Is the U.S. consumer financial services oversight system as flawed as Michael Barr, the Treasury's assistant secretary for financial institutions, told legislators?

Is the U.S. consumer financial services oversight system as flawed as Michael Barr, the Treasury's assistant secretary for financial institutions, told legislators?Perhaps it is. But I still wonder why creating yet another layer of bureaucracy is supposedly better than having an existing agency (like the FTC) take on a stronger role in safeguarding consumers in the financial services world. Wasn't having a "patchwork" regulatory system with many agencies one of the main gripes of lawmakers? How is adding yet another "patch" (the consumer watchdog agency) going to alleviate the problem? Congress claims this group will be dedicated to only overseeing consumer issues in this one particular industry. But where is the expertise going to come from?

As Todd Zywicki, a law professor at George Mason University told me in an interview, this is something the FTC can do in its sleep. "Entities like the FTC have long-standing expertise and the institutional apparatus to think about how consumers use information and shop for products," he says.

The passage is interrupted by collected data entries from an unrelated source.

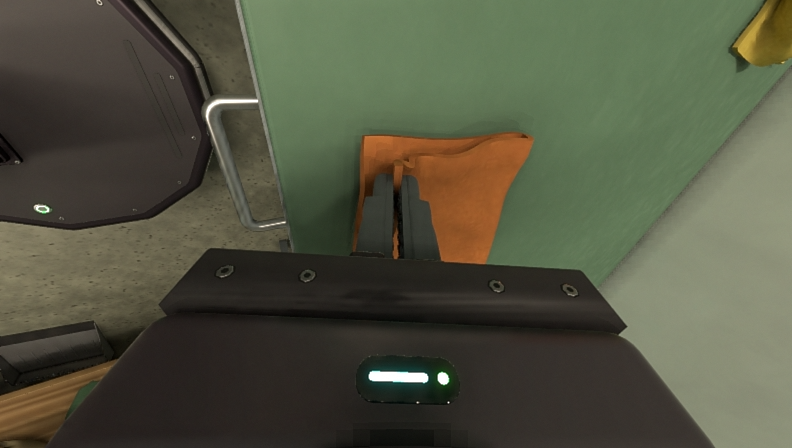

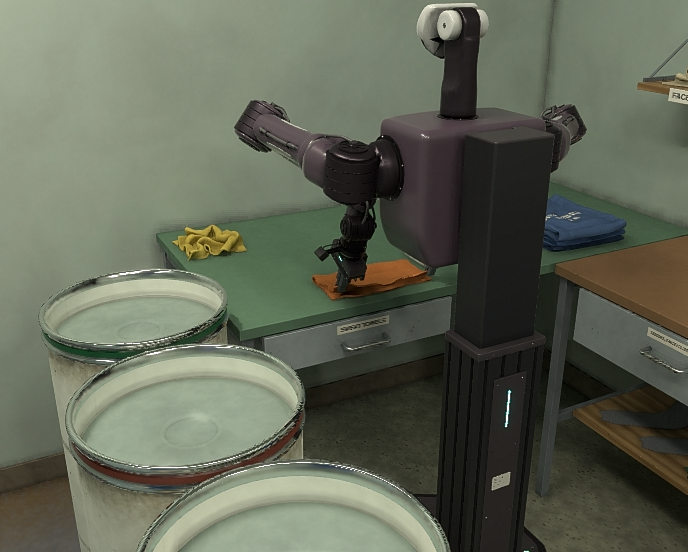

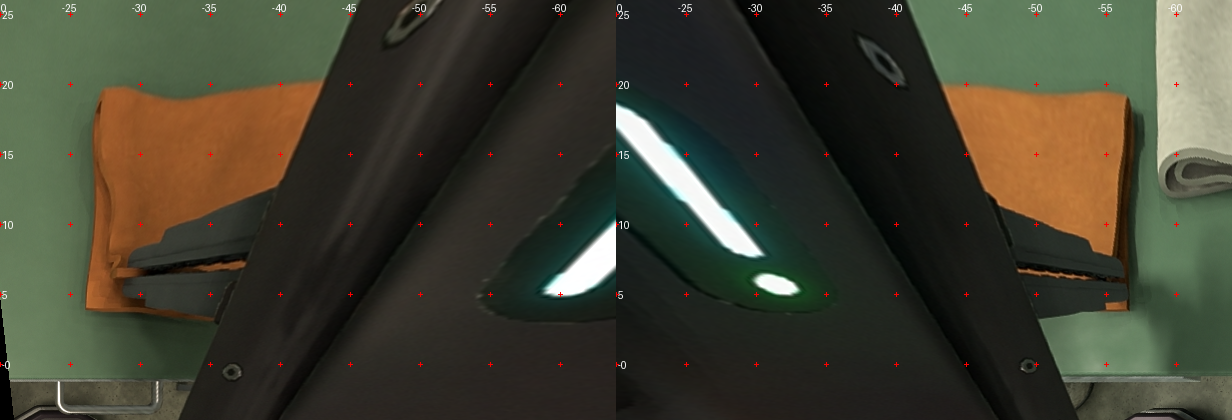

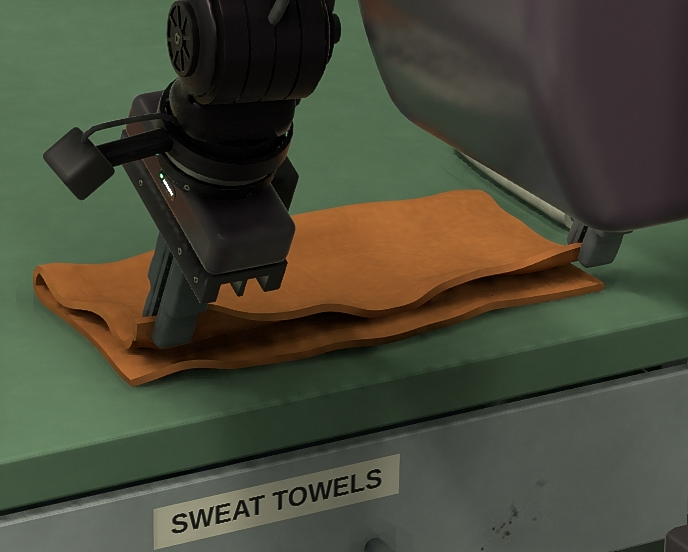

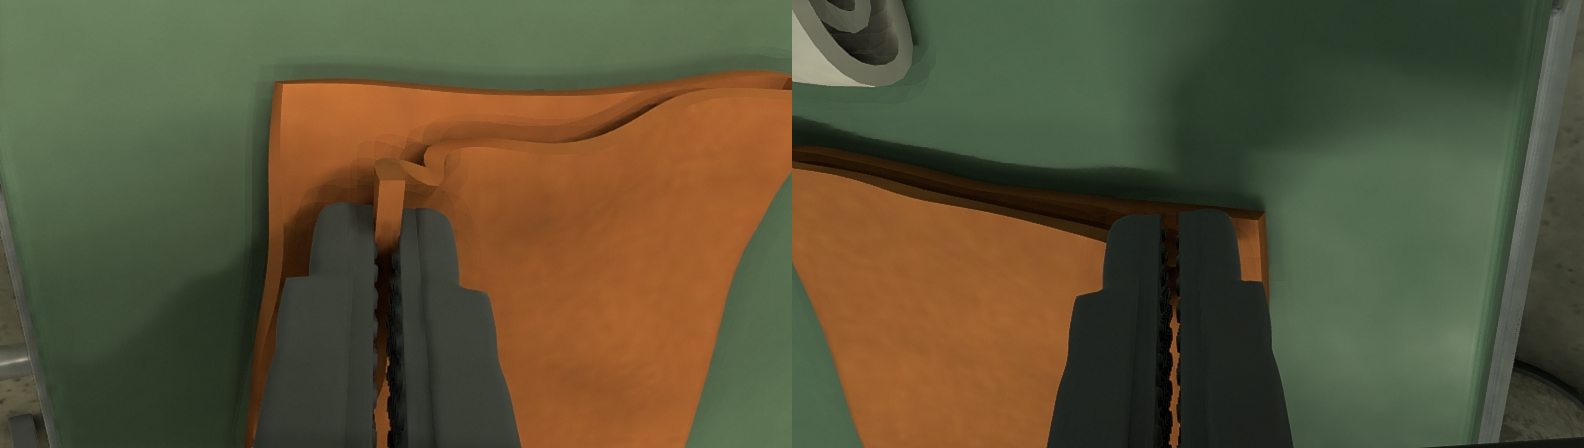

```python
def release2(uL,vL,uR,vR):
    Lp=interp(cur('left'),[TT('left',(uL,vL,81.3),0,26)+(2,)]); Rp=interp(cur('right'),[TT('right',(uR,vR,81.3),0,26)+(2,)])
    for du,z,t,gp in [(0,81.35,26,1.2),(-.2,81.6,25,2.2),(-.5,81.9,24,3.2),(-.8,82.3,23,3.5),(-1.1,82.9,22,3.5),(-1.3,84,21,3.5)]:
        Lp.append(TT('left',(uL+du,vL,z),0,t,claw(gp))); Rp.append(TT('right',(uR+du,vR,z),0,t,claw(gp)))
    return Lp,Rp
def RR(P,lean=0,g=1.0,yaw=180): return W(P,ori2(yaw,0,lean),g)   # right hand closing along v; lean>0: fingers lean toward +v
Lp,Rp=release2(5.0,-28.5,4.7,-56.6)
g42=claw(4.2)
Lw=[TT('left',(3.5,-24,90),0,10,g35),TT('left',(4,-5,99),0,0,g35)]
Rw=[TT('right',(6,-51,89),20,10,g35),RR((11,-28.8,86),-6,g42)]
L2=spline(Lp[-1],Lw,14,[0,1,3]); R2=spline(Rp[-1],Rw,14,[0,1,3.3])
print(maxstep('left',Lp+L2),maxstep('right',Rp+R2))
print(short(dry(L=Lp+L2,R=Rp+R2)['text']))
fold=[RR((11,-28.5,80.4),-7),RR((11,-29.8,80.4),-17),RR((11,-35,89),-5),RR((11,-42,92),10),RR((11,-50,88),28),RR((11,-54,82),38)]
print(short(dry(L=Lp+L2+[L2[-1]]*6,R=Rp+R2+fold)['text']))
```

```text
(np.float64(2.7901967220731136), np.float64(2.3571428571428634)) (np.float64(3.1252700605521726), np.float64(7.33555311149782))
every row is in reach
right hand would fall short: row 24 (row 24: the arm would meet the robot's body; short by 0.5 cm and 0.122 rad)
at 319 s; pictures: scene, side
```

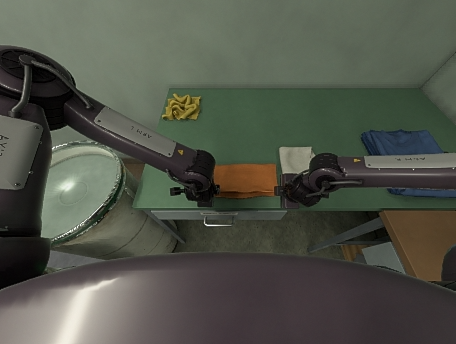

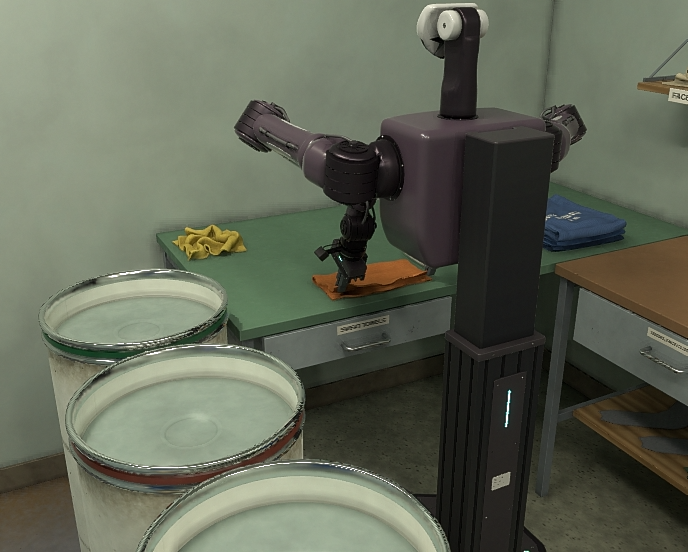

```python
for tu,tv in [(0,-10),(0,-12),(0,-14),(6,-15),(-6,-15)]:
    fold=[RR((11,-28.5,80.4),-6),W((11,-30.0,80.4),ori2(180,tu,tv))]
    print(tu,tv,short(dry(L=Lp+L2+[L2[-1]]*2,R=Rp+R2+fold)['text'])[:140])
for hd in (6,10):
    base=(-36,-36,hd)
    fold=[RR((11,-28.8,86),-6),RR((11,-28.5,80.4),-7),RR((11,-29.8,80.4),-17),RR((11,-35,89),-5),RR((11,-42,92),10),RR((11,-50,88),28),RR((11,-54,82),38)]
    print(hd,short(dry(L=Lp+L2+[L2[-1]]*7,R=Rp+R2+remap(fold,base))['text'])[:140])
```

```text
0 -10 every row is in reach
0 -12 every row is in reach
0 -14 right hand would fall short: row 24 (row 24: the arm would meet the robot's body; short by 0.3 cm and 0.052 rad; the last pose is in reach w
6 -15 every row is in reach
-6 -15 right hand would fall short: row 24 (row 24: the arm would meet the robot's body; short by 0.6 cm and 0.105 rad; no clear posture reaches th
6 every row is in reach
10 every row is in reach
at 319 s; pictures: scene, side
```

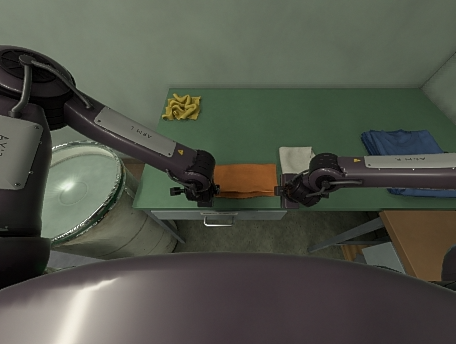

And just how will offering "plain vanilla" products help consumers? I agree that the verbiage in mortgage documents and credit card agreements should move away from legalese. How about mandating that they be written in "plain English?" That probably would alleviate some of the problems that led to the credit crisis where some consumers truly might not have understood what they were getting into. At the same time, will consumers really benefit if all banks offer pretty much the same products? One could argue that there is a degree of commoditization in financial services, more so in some product areas than others. However, if what's being proposed in Washington fails to take into account the importance of competition-not only to the banks, but to the consumers-where is the benefit? People like to shop around for the best deal, whether it's for a car, a TV or a mortgage. Just how "plain vanilla" will these products become?

The fight between Congress/consumer groups and the financial services industry continues to rage in Washington over the final version of the proposal for the agency. However, with the FS industry suffering from a severe PR problem, I wonder just how much clout it will be able to exert in shaping the legislation.